Each has advantages and disadvantages. Harris and Booker have used their senatorial positions to garner national attention as each caters to the angry Democratic “Resistance.” Harris, in particular, has received much favorable attention since she announced her candidacy last week and is on the verge of breaking into the top tier. Gillibrand is one of the craftiest, calculating pols around and has been long angling for this chance. Klobuchar is gaining ground as the choice of the party’s “Cuomo voter,” the mildly liberal person who wants to win rather than make a statement. O’Rourke raised more than $70 million in his failed Senate campaign against Ted Cruz and now often runs third or fourth in national polls. And Bloomberg used his billions to good effect in the midterms, spending heavily in key races on candidates who support his signature issue, gun control.

Tier 3 candidates are those who have generated some attention and have a different story to tell than the more prominent contenders. Ohio Senator Sherrod Brown has been winning statewide elections in a key swing state for decades and has long courted the crucial working-class “Obama-Trump” voter. Former San Antonio mayor and HUD secretary Julian Castro is the only Latino to announce so far, an important characteristic in a party where Hispanics make up the fastest-growing voter segment. Former Colorado governor John Hickenlooper comes from the Rocky Mountain West, another fast-growing part of the Democratic electorate.

As many as 15 candidates may make up the rest of the pack.

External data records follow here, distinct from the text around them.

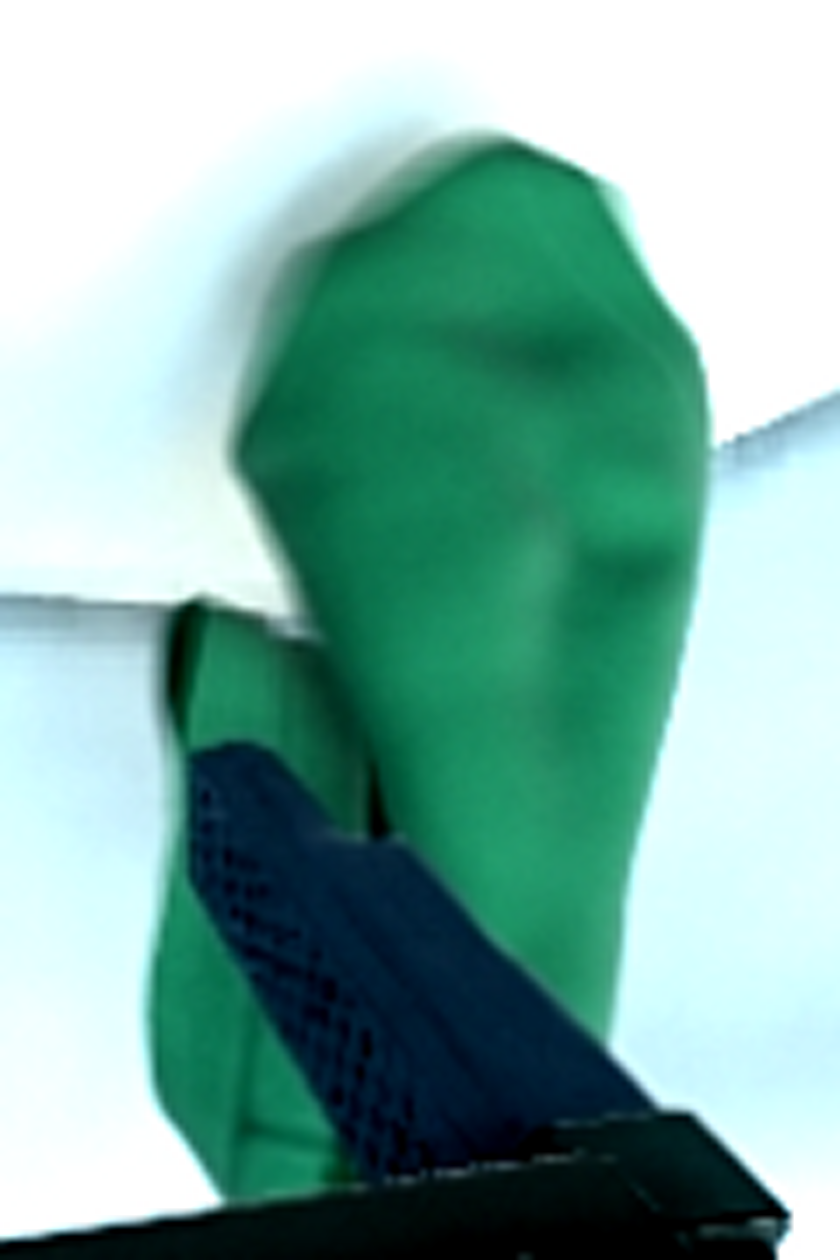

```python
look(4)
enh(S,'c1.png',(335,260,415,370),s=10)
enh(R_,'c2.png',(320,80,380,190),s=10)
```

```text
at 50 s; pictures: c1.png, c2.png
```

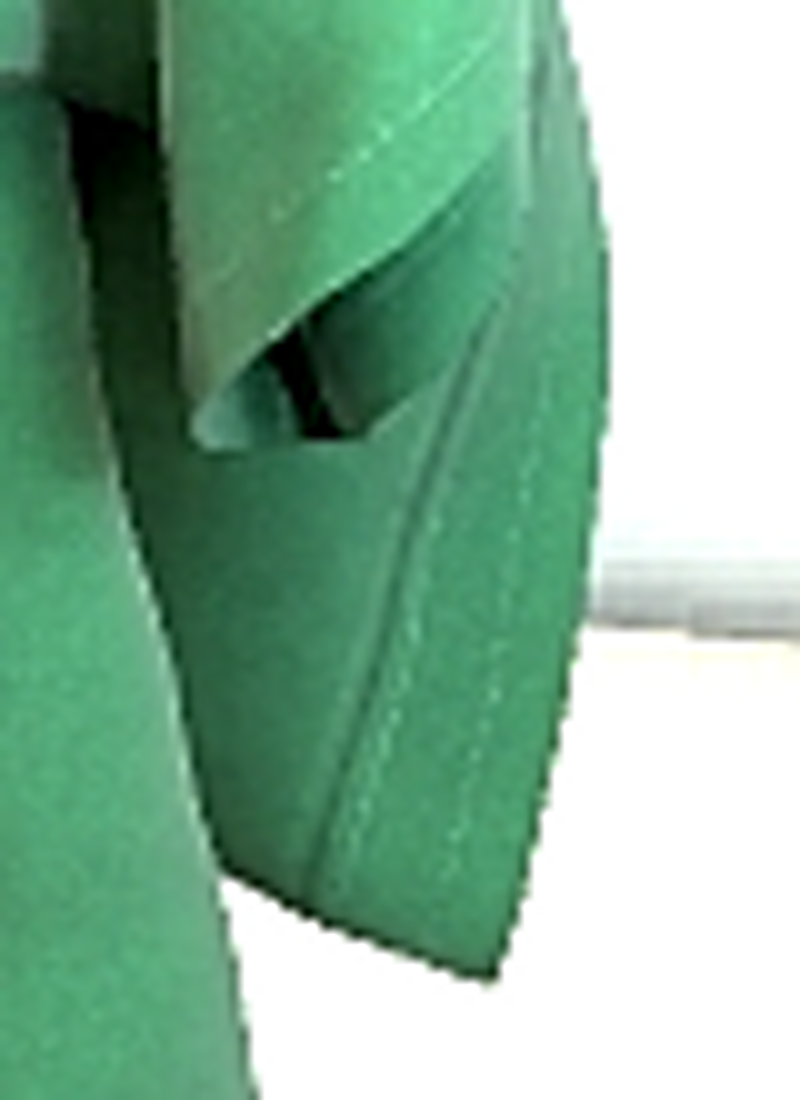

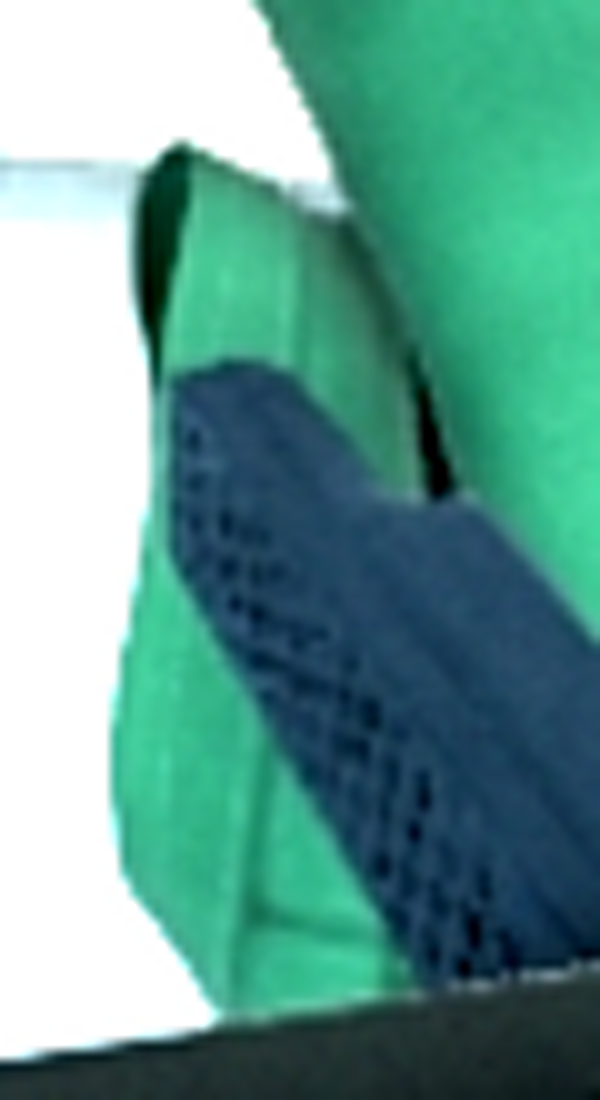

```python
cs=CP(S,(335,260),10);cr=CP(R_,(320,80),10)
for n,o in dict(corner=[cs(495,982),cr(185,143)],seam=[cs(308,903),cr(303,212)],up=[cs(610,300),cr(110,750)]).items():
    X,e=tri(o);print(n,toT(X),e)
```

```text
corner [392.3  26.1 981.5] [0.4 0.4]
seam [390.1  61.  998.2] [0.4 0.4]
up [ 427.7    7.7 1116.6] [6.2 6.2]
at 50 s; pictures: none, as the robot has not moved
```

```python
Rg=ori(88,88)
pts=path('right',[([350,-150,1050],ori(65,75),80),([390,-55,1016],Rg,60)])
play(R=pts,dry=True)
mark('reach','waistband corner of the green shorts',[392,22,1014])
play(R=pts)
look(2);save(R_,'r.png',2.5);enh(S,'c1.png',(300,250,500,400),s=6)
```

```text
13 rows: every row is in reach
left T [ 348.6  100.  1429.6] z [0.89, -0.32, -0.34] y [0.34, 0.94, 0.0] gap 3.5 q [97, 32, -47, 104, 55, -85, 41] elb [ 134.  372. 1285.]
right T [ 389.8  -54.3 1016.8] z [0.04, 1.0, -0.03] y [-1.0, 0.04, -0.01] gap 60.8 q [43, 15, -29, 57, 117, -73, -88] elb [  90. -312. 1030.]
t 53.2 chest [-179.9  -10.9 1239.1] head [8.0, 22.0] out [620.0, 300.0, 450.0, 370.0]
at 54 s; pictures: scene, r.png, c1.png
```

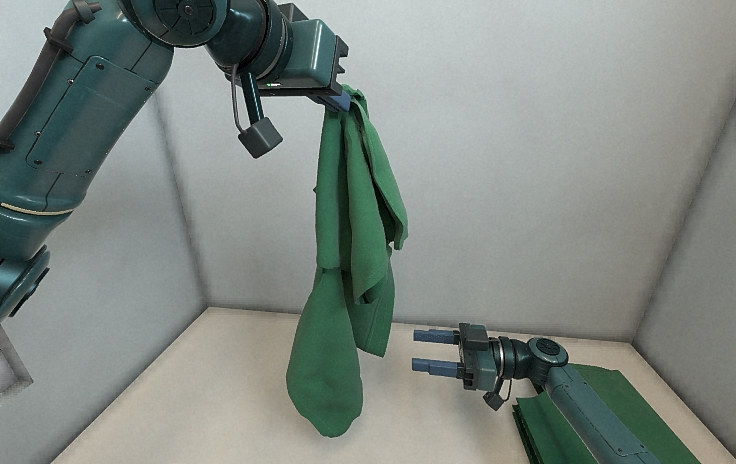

They run the gamut from businessmen (Andrew Yang) to former or current members of Congress (John Delaney, Tulsi Gabbard, Jeff Merkeley) and others (Los Angeles mayor Eric Garcetti, Washington governor Jay Inslee). None has the sort of personal story, signature issue, or rabid support among a significant group that normally presages a candidate coming from the back of the pack to contend, like former Vermont governor Howard Dean did in 2004. Rather, they look more like, respectively, run-of-the-mill officeholders who have always wanted to run for higher office; politicians using their race to get some exposure (and perhaps a better job); and those who are just plain clueless.

Some wonder whether an out-of-left-field personality could overpower the field, as Donald Trump did in 2016 to the Republicans. That’s unlikely in the Democratic Party because of how it selects delegates. The GOP operates on a winner-take-all or winner-take-most delegate formula, which allowed Trump to win large numbers of delegates with mere pluralities of the vote. The GOP also had few uncommitted delegates who could rally behind a more conventional candidate on the convention floor.

Democrats, on the other hand, award delegates by a strictly proportional method; candidates get delegates only in proportion to the share of the vote they garner. Democrats also set aside nearly 20 percent of their delegates for unpledged officeholders and party bigwigs—the so-called superdelegates. While they can no longer cast votes on the first ballot, they would represent the deciding votes in the event of a first-ballot deadlock—and they would likely back a candidate with more institutional history with the party. These complications are likely why Starbucks founder Howard Schultz has announced that he will avoid the Democratic primary system and instead run as an independent presidential candidate.

Party primary campaigns are the closest thing that politics has to reality television. Start with lots of unfamiliar people; have them travel to strange locations and tackle tasks and challenges they’ve never mastered before; then, state by state, watch as losers get voted off the show, until finally only one person is left standing. Though it hardly seems possible, the whole dizzying process is about to start again.  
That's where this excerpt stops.